第五十九話 笑い策謀は張り巡らされる
天剣国家<アルティア>の首都に存在する王城、その謁見の間にて事件は起こった。
「先の戦果、見事の一言であった」
「ありがとうございます」
左右には等間隔で白亜の石柱が並ぶ、豪奢でありながらもバランスの取れた品の良さがある謁見の間の最奥に鎮座した玉座には、老いてはいるが今もその眼光は一切衰えていない天剣国家<アルティア>の国王シュハザムが腰を下ろし、シュハザムの正面には約五メートル程離れた場所で膝をついて頭を垂れる青年――リュウスケが居た。
その姿を見れば、主従が分かる。
義務や忠義などといった内面は兎も角、リュウスケよりも上の立場にシュハザムは居るのは明白だ。勇者と国王と互いに立場があれど、個人でしかない勇者と比べ、民を統べる国王の方が重要度では上なのだ。無論、理由はそれだけではないが。
そして二人の他には石柱の間に直立不動を貫く、鈍く光を反射させている鋼色の全身鎧を装備し、腰に適度に装飾が施された剣を下げた二十人の国王近衛兵の姿が在り、王の傍には髭を蓄えた五人の老人達の姿があった。
誰も彼も国を動かす為に重要な人物であったり、武勇によって有名な兵士だったりする、アルティアが国内外に誇る欠かせない者ばかりが謁見の間に集っていた。

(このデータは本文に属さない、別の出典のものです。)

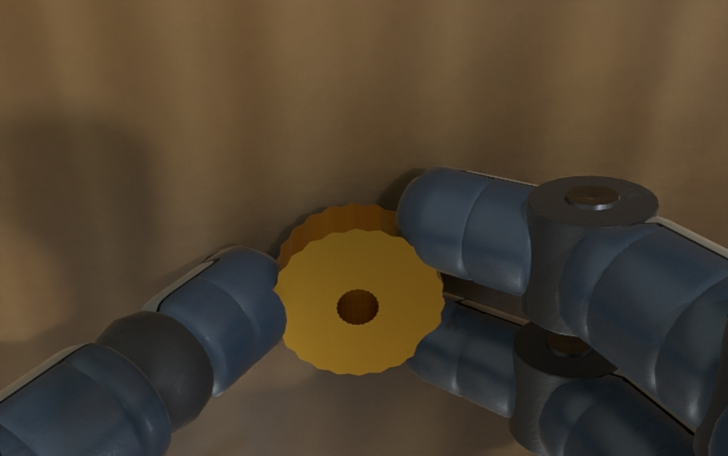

しかし広々とした謁見の間であるだけに、どれほど優秀だとしても三十名にも満たない人員だけでは物寂しさが際立つ。
言い方を変えれば厳か、と言えなくもないが。
「さて、そちを呼んだのは、ほんの数日で我が国の領土を広げ、さらに天剣の改良も可能とする事に対して褒美をやろうと思うての」
そう言うとシュハザムは常に他者を睨みつける鋭い目元を緩め、年相応の深い皺が刻まれた顔で微笑を浮かべた。
青い瞳には自軍に大した被害も受けず、一国家を配下に納められた事への喜びの感情が見え隠れしている。
「いえ、褒美をもらう程の働きなど」
「謙遜するでない。そちは此度の戦で<ドラングリム>の首都を単身で陥落させたばかりか、堅牢として有名だった三つの防衛都市を崩壊させた。これほどの戦果を上げたモノに、褒美をやらぬとあれば民も納得はすまい。それにそちは勇者なのだからな。

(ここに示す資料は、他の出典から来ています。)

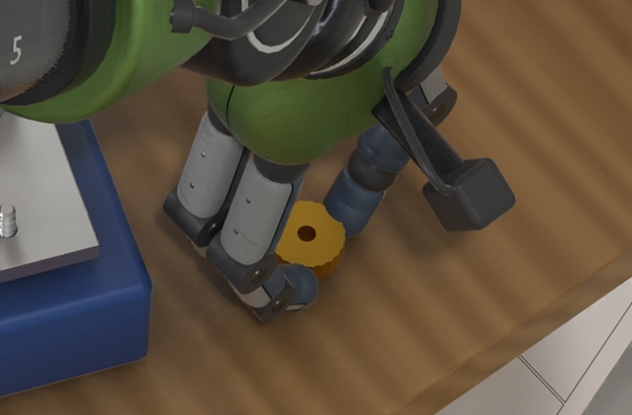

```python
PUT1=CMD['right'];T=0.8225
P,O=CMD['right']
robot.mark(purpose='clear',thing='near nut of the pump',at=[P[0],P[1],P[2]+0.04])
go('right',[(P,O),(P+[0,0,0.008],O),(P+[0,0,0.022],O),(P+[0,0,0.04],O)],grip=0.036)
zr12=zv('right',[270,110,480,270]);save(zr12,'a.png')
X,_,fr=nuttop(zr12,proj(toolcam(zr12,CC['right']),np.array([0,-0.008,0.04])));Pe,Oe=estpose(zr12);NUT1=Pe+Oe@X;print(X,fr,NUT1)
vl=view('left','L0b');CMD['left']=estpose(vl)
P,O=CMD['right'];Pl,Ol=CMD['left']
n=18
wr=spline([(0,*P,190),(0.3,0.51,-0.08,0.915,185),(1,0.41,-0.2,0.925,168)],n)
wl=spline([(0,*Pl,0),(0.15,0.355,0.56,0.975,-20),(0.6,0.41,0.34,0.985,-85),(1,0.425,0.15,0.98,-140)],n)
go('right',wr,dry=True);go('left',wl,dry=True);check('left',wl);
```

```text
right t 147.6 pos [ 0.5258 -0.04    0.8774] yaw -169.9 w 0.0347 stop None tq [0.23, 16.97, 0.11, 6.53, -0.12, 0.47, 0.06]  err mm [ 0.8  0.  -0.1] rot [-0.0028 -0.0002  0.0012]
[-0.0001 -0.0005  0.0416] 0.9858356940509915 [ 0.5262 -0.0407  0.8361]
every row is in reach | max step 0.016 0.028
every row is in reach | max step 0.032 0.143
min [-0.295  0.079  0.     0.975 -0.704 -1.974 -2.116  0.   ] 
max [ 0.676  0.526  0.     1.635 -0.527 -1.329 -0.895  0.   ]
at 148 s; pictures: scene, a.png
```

……流石に二都市での物資を得る事ができない程圧倒的な破壊はやり過ぎと言えるやもしれぬが、なに、それは些細な事。そちの力を国内外に広めるための、よい材料となろう」
そう言いながら、シュハザムは微笑を僅かに歪めて苦笑を浮かべた。
リュウスケによって落とされた三つの防衛都市のうち、最初の都市だった<アールマティ>は天弓によって無数に分裂し、能力によって爆炎を纏う事でさながら隕石のように高速で降り注いだ天斧槍の雨に砕かれて荒れ地と化した。
二番目の都市である<フルティーダ>は<アールマティ>の時の様に幾億と降り注いだ大小様々な氷塊が大打撃を与え、最後には都市全体が地割れに呑まれて完全に消滅している。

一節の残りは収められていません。